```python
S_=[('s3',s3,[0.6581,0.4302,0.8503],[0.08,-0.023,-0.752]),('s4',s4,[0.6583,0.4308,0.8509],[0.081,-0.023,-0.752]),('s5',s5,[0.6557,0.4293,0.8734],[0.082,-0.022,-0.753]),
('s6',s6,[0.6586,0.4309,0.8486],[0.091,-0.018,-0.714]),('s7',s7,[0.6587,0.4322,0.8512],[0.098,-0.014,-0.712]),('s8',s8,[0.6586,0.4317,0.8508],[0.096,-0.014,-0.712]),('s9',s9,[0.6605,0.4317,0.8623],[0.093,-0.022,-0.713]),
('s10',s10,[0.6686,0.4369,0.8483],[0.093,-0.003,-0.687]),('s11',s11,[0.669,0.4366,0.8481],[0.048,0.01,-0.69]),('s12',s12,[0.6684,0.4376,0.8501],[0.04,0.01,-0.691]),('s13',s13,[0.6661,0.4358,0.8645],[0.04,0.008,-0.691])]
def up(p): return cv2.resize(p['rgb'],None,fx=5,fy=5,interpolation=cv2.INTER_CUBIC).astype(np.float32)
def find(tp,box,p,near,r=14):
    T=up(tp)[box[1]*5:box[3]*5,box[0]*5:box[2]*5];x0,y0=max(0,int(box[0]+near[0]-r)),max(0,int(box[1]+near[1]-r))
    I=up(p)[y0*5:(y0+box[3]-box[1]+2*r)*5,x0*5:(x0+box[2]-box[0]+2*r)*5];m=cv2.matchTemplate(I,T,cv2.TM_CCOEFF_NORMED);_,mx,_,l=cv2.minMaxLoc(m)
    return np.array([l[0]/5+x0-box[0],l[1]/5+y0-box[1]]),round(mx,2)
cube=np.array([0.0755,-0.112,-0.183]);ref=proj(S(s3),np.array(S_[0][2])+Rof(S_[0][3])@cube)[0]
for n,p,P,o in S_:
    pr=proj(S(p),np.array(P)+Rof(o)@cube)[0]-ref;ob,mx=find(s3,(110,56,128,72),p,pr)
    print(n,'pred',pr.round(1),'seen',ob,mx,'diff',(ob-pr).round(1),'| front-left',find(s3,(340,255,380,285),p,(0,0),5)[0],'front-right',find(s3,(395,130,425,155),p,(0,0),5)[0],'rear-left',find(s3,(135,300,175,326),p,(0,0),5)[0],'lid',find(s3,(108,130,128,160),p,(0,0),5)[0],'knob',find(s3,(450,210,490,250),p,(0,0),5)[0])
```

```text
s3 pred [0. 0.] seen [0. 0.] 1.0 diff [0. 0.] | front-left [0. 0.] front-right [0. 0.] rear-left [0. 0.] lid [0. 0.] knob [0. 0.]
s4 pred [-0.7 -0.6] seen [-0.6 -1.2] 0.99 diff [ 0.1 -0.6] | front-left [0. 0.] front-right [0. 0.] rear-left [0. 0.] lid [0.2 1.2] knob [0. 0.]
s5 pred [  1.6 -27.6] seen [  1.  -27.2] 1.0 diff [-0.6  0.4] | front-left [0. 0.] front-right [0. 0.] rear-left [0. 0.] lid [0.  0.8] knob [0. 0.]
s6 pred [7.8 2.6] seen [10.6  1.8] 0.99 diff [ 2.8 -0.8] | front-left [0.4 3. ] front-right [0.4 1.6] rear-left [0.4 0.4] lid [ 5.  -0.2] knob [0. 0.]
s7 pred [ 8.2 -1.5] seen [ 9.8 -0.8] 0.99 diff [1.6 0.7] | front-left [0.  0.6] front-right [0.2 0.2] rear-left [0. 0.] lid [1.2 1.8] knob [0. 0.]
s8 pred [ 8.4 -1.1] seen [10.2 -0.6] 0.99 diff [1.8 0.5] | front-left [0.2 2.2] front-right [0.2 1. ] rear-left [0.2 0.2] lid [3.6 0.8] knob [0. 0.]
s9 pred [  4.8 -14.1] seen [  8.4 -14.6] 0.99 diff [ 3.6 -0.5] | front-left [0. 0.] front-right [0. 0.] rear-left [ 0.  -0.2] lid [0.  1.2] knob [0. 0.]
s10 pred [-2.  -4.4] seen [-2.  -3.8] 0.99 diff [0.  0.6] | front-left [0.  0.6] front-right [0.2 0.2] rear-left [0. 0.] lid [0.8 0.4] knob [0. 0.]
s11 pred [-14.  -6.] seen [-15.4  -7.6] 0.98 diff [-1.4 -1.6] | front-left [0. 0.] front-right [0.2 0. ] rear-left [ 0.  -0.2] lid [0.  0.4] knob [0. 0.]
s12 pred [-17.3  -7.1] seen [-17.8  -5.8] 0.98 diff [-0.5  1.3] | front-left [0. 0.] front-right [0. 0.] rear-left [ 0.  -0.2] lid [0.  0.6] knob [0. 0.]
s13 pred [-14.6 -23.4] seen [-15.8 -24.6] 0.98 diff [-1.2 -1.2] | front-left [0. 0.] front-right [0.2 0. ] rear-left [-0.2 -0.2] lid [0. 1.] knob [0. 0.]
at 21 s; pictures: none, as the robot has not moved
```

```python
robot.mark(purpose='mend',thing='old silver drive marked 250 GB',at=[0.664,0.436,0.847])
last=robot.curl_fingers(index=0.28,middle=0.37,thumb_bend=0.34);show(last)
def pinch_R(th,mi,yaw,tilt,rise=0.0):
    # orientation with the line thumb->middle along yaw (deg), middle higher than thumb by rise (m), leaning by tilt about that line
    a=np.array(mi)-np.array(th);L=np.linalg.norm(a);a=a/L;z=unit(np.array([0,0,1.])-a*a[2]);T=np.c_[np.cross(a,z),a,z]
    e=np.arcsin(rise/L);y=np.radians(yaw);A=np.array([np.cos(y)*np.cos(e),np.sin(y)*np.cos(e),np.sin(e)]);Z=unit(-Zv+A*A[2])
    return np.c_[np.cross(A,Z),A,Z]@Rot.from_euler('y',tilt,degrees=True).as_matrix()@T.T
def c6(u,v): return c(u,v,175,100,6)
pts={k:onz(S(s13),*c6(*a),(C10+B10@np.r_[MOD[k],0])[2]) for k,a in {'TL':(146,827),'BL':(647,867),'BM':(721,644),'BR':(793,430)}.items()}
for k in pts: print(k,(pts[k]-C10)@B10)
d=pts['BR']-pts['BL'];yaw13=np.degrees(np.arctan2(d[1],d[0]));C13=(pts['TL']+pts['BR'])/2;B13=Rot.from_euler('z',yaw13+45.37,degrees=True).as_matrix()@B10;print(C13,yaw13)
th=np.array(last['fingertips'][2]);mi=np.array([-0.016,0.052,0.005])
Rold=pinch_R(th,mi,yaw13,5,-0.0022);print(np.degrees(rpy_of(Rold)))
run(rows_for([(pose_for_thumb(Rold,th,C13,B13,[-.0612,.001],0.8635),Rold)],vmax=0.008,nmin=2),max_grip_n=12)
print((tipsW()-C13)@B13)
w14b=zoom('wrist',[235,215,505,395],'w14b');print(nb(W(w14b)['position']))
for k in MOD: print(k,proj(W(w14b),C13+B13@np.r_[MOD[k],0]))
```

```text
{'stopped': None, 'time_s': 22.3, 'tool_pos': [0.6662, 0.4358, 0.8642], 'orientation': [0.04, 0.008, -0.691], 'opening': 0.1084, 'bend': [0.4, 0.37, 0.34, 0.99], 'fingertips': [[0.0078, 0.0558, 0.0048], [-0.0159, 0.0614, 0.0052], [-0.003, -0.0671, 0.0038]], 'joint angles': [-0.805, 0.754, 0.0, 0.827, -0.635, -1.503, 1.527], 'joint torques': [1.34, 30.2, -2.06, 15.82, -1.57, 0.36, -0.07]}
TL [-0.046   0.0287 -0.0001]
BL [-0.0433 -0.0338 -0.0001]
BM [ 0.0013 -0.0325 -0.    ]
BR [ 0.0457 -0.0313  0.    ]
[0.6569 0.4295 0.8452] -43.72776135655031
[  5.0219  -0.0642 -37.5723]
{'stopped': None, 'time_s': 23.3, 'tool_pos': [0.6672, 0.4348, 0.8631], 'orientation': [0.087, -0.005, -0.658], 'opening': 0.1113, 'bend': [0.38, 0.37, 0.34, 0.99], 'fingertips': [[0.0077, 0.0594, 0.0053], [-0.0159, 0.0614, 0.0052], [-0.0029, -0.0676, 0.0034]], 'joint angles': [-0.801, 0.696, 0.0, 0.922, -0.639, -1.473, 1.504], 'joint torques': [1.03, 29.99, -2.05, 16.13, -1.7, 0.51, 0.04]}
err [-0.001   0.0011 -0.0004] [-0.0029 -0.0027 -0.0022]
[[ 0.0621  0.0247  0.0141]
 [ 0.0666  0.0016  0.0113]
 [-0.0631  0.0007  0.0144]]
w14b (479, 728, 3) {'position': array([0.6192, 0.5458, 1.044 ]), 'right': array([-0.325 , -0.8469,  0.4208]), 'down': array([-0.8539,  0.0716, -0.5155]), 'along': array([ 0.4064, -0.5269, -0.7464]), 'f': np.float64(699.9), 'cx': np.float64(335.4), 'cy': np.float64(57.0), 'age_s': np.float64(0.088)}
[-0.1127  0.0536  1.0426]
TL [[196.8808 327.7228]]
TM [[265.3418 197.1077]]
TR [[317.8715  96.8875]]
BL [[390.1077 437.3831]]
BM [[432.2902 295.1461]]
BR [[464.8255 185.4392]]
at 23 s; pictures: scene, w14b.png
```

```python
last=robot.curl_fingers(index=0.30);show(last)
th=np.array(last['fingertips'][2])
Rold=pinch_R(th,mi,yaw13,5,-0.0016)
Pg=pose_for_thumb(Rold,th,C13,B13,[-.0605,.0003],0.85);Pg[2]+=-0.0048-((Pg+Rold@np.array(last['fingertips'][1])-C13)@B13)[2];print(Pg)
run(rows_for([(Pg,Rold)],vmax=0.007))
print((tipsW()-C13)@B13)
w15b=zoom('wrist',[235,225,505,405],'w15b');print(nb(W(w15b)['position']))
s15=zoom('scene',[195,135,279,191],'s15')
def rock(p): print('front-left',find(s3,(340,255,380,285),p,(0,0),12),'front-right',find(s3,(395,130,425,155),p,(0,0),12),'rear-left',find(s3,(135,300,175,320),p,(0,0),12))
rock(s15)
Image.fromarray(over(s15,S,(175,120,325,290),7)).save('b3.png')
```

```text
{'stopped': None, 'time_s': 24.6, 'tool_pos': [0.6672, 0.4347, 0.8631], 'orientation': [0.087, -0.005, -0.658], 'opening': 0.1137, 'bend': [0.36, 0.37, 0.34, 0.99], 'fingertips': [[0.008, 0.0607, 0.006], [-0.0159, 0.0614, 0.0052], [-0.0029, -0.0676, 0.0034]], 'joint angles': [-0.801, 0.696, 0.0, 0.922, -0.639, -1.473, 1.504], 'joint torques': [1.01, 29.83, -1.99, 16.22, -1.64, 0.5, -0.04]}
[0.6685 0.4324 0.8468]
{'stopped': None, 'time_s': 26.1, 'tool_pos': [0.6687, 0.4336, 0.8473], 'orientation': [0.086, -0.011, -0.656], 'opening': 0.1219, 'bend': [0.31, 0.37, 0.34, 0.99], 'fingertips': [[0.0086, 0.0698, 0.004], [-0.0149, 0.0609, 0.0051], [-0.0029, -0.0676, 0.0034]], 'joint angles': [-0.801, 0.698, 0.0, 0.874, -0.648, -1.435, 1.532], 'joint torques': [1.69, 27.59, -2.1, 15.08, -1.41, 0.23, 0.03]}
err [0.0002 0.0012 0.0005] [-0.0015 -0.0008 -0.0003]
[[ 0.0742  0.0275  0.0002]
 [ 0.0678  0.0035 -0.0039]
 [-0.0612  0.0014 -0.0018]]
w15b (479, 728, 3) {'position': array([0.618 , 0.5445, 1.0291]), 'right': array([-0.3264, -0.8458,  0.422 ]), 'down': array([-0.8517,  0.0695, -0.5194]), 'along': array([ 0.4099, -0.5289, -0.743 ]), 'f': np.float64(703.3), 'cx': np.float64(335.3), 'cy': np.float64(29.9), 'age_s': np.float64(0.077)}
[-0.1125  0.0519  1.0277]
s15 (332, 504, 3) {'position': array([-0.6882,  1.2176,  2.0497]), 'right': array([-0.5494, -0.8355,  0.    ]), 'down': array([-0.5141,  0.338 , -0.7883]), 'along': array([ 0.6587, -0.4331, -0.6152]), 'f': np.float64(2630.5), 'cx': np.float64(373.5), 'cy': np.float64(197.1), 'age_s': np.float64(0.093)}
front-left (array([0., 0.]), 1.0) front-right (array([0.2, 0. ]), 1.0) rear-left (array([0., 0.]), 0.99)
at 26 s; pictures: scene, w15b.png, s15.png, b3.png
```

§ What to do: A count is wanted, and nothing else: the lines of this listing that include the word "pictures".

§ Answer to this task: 3